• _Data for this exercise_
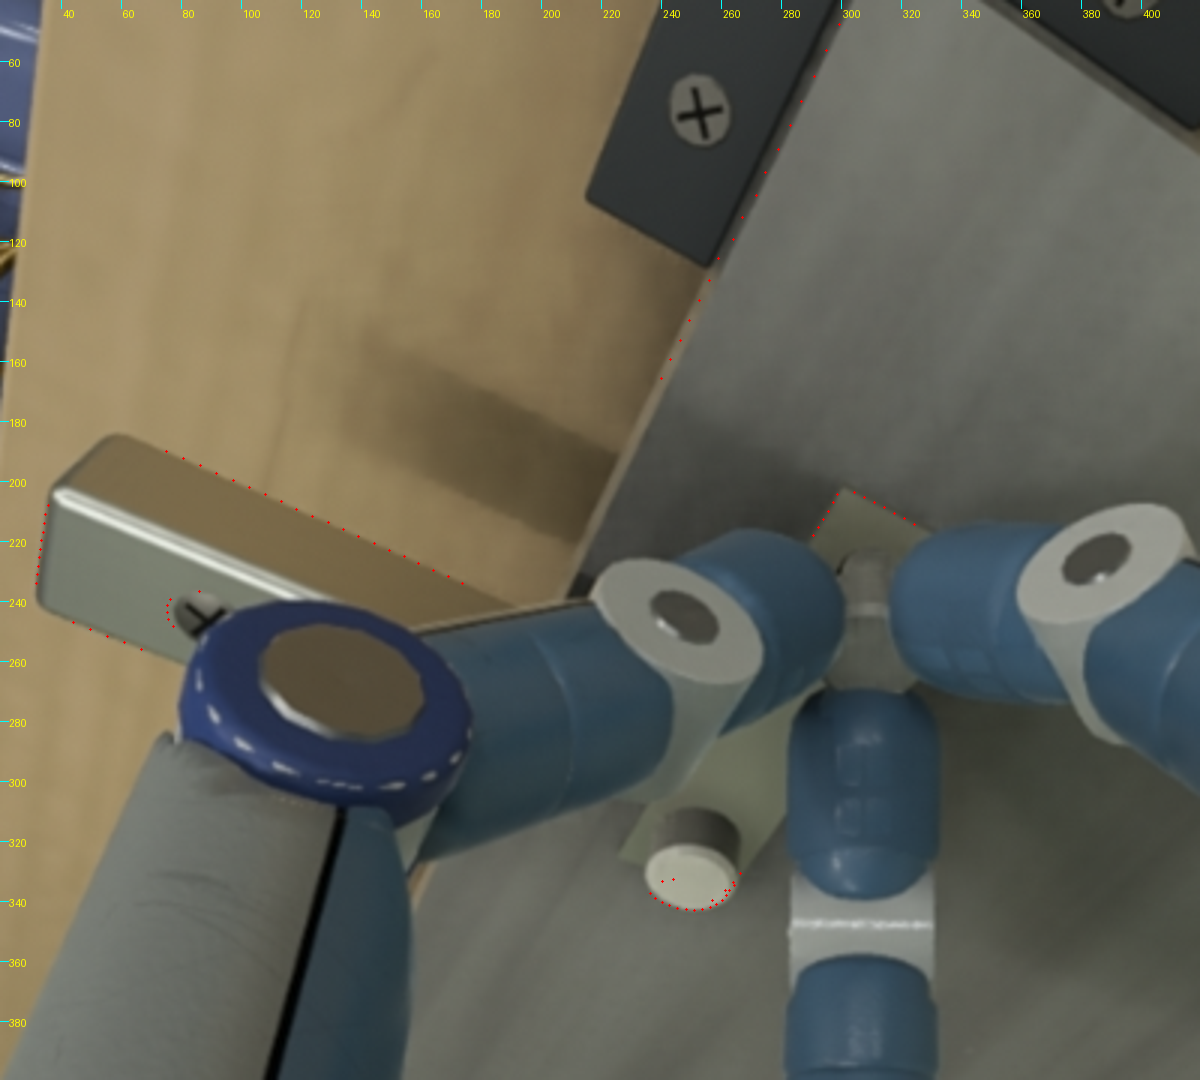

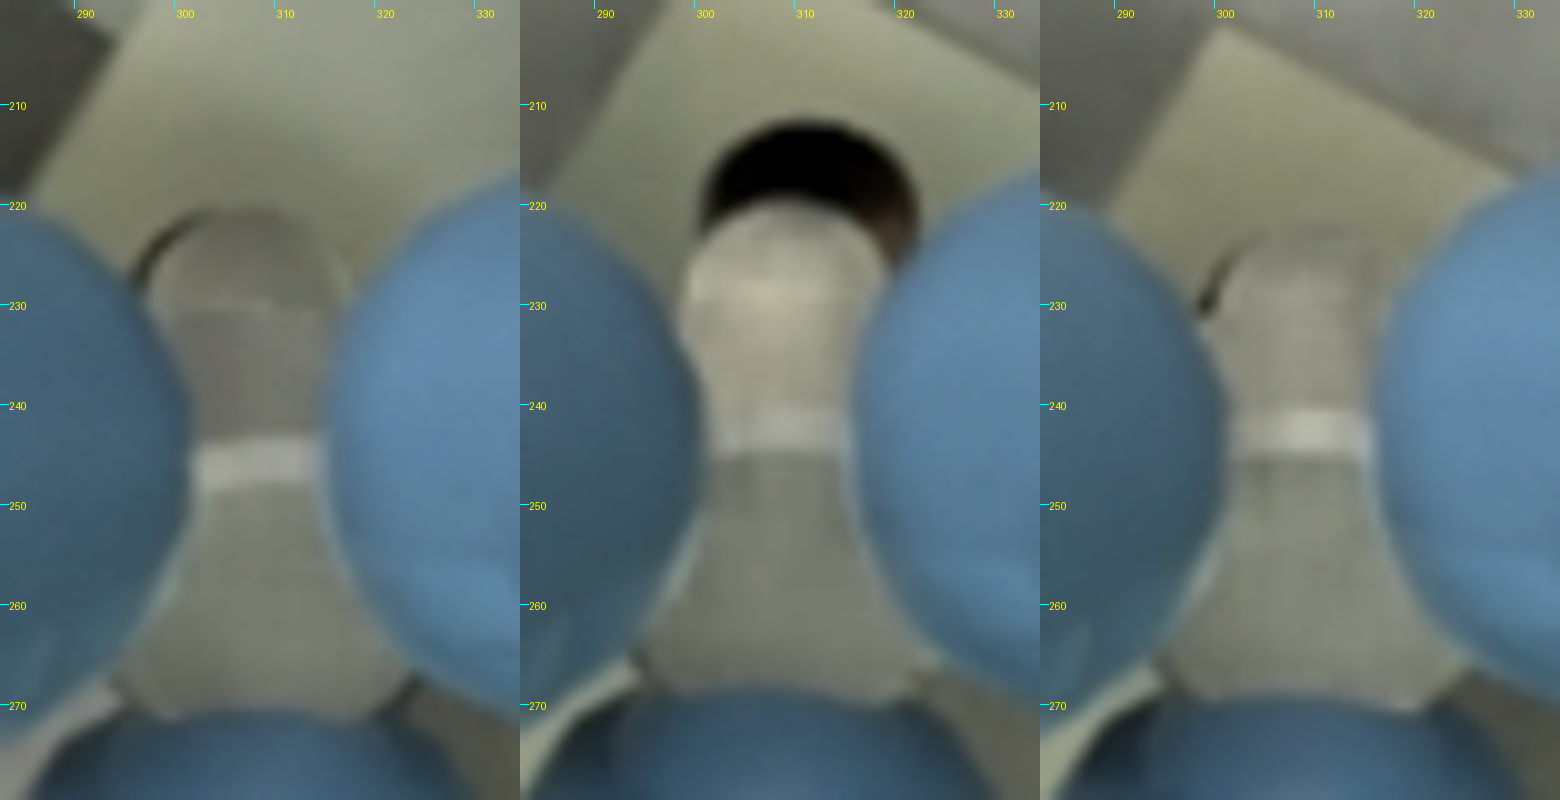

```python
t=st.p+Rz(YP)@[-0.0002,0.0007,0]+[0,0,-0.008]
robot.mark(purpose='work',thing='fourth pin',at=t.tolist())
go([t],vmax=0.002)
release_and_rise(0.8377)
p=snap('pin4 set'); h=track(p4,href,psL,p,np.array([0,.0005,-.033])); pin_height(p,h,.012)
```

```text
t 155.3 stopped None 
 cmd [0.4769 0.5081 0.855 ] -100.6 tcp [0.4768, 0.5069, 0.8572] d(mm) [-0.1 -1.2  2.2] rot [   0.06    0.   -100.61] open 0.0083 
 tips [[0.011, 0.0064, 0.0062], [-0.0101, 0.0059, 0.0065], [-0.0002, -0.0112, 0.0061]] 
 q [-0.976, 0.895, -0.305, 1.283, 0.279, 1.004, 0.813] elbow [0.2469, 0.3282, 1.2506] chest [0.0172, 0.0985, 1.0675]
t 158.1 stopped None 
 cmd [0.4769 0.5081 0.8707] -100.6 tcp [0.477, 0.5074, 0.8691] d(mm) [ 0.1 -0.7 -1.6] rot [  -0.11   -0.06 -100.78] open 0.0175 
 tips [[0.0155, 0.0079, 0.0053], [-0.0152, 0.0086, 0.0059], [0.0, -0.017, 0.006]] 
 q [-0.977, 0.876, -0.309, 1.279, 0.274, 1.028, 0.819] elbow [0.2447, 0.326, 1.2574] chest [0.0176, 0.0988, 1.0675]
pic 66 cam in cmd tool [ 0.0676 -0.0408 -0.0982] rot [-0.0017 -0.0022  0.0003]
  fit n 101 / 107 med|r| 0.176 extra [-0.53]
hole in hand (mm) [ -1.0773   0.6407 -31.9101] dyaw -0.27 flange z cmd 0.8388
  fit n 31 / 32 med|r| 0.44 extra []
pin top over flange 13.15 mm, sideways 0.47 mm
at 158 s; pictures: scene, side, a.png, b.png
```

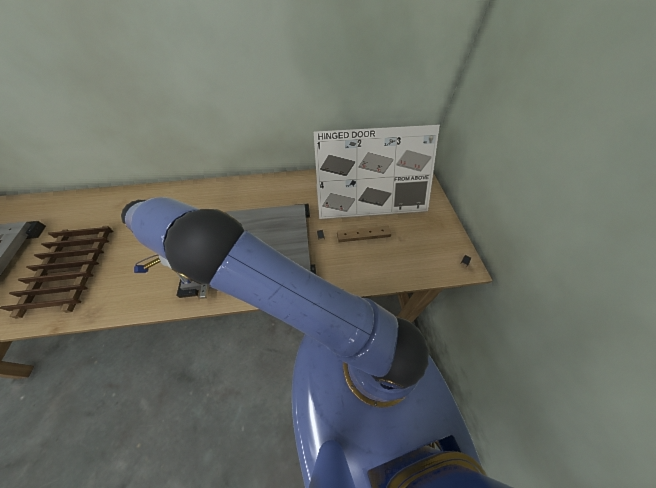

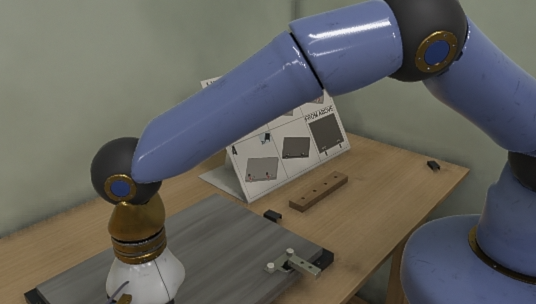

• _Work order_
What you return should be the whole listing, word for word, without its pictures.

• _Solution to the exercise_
```python
t=st.p+Rz(YP)@[-0.0002,0.0007,0]+[0,0,-0.008]
robot.mark(purpose='work',thing='fourth pin',at=t.tolist())
go([t],vmax=0.002)
release_and_rise(0.8377)
p=snap('pin4 set'); h=track(p4,href,psL,p,np.array([0,.0005,-.033])); pin_height(p,h,.012)
```

```text
t 155.3 stopped None 
 cmd [0.4769 0.5081 0.855 ] -100.6 tcp [0.4768, 0.5069, 0.8572] d(mm) [-0.1 -1.2  2.2] rot [   0.06    0.   -100.61] open 0.0083 
 tips [[0.011, 0.0064, 0.0062], [-0.0101, 0.0059, 0.0065], [-0.0002, -0.0112, 0.0061]] 
 q [-0.976, 0.895, -0.305, 1.283, 0.279, 1.004, 0.813] elbow [0.2469, 0.3282, 1.2506] chest [0.0172, 0.0985, 1.0675]
t 158.1 stopped None 
 cmd [0.4769 0.5081 0.8707] -100.6 tcp [0.477, 0.5074, 0.8691] d(mm) [ 0.1 -0.7 -1.6] rot [  -0.11   -0.06 -100.78] open 0.0175 
 tips [[0.0155, 0.0079, 0.0053], [-0.0152, 0.0086, 0.0059], [0.0, -0.017, 0.006]] 
 q [-0.977, 0.876, -0.309, 1.279, 0.274, 1.028, 0.819] elbow [0.2447, 0.326, 1.2574] chest [0.0176, 0.0988, 1.0675]
pic 66 cam in cmd tool [ 0.0676 -0.0408 -0.0982] rot [-0.0017 -0.0022  0.0003]
  fit n 101 / 107 med|r| 0.176 extra [-0.53]
hole in hand (mm) [ -1.0773   0.6407 -31.9101] dyaw -0.27 flange z cmd 0.8388
  fit n 31 / 32 med|r| 0.44 extra []
pin top over flange 13.15 mm, sideways 0.47 mm
at 158 s; pictures: scene, side, a.png, b.png
```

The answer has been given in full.